今回の講座はAfter Effectsで、モーショングラフィックスを制作する上で欠かせない「パスのトリミング」についてご説明いたします。
とても基礎的な内容ですが、汎用性が非常に高いものです。これからモーショングラフィックを作成する方向けの記事とYoutubeの動画となっております。
全体を通して、チュートリアルを学ぶことをおすすめします。
目次
1.パスのトリミングとは
パスのトリミングとは、「パスの開始点と終了点にキーフレームを追加する」ことができるアニメーターの一種です。
「パス」とはIllustratorなどを使ったことがある方なら馴染み深い単語だと思います。
この記事では、簡単に説明致しますが、パスとは、ベクトルデータを描画するために必要な点のことです。パスを打ち、デザインなどを表現することができます。
After Effectsでは、このパスを使用することによって、自由にアニメーションを制作することができます。
パスについては下の記事で詳しく説明していますので、ぜひ参考にしてください。
【After Effects】Illustratorで制作したイラストを取り込む方法
After Effectsでモーショングラフィックスを制作する上でパスはとても重要な要素です。概要だけでもOKですので、パスとはどういうものか学んでおきましょう。
今回使用するパスのトリミングとは、このパスを使用してアニメーションを制作します。
開始点を理解しよう
わかりやすく、パスが2つの線を用意しました。ここでは、画面上のパスが始まり(開始点)、画面下のパスが終わり(終了点)です。この設定はパスの書き方によって変わります。

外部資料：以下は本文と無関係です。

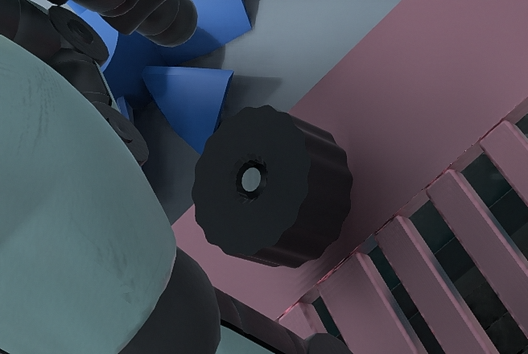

始めに打ったパスが開始点、次に打ったパスが終了点になります。
下の画像を見てください。終了点は100%に設定した状態です。
開始点:0%
開始点:50%
開始点:100%
パスのトリミングの開始点を変化させたものです。開始点:0%では線が全て描画されています。50%になると、線がパスのはじめから半分になっています。100%になると線が消えていますね。
開始点のプロパティは、「開始点をどの位置にするか」ということを設定できます。少し難しいですね。制作においてわかりやすく考えると、どの位置まで線を表示させるかというイメージでOKです。
終了点を理解しよう
開始点が理解できたら、次は終了点です。名前の通り、開始点と逆です。試しに下の画像を見てください。開始点は0%に固定しています。
終了点:0%
終了点:50%
終了点:100%
開始点の時とは逆に、線が開始点から徐々に伸びて行っています。終了点は先程説明したとおり、パスの終わりです。終了点のプロパティも開始点と同じように、描画したベクトルデータをどこまで表示するかといった設定ができるものです。
開始点、終了点についてまとめ
実際にAfter Effectsを触るとわかりやすいのですが、開始点、終了点はとてもややこしくなりやすいです。ですので、混乱しないようにここで一度まとめておきます。

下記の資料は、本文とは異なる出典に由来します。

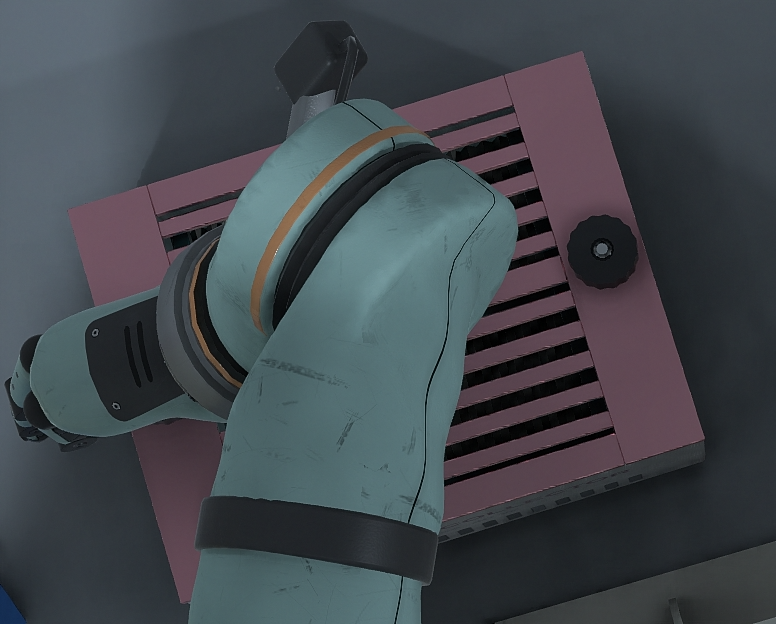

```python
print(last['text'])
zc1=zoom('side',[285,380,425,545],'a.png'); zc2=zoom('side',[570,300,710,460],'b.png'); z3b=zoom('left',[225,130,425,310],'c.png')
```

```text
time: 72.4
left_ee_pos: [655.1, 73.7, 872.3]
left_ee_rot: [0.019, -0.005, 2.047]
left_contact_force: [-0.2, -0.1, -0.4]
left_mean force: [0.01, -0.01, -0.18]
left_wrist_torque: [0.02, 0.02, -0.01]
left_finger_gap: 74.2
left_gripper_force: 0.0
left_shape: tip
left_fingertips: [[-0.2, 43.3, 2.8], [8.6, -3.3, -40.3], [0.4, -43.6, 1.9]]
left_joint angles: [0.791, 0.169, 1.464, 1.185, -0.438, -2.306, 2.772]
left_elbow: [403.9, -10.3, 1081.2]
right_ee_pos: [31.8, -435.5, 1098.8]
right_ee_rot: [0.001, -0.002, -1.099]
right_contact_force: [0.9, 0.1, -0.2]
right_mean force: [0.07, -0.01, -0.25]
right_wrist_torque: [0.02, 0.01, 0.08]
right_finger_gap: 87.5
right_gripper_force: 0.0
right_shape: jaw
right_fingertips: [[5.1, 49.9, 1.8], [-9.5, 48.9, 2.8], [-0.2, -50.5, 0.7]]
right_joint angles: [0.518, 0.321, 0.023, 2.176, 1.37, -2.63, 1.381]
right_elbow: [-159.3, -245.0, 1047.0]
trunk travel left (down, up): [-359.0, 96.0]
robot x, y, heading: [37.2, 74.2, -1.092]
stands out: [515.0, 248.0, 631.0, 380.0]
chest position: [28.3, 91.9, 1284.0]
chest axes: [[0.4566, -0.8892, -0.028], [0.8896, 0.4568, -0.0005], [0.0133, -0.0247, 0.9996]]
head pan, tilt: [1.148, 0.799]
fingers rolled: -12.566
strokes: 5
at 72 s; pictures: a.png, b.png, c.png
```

開始点のデフォルトの値は0%(開始は0だから)、終了点のデフォルトの値は100%(終了は100だから)
また、終了点を100%で開始点の値を大きくするとベクトルは小さくなっていく。(開始点が終了点に向かう)
開始点を0%で終了点の値を大きくするとベクトルは大きくなっていく(終了点が開始点から終了点に向かう)

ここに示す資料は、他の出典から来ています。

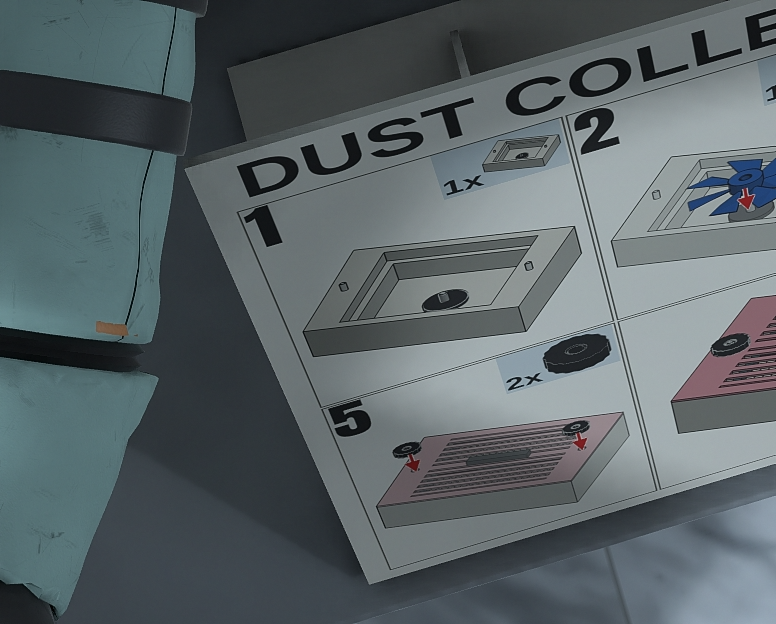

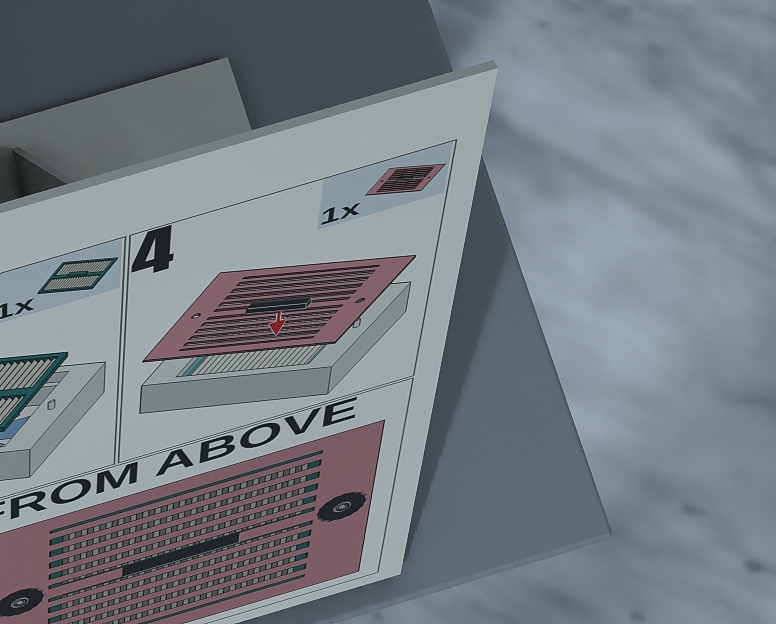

それでは、開始点100%、終了点0%にするとどうなるでしょうか。答えは下の画像です。
全てのベクトルが表示されるようになります。開始点が終了点の位置にあり、終了点が開始点の位置にある状態なのですが、これはデフォルトの状態からパスが反転しているということなんですね。
パスのトリミングにおける終了点、開始点とは、パスの表示範囲を決める値であり、開始点と終了点の間のパスが表示されるという仕組みになっています。
2.パスのトリミングでアニメーション制作
パスのトリミングについて、簡単に理解ができたと思います。
ここからは実際に手を動かして、簡単なアニメーションの制作の流れを掴んでいきましょう。
パスを描画する
実際に先程の線を描画します。ベクトルデータで線を描画するには、パスが2つ必要ですので、パスを2つ打ちます。画面に向かって垂直な線を描画するには、上から下に「shiftキー」をおしながら描画するときれいな線が引けます。
線が引けたら、形を整えていきましょう。
まずはカラーを変更します。モーショングラフィックスはポップなものが多いので、可愛らしいカラーにしました。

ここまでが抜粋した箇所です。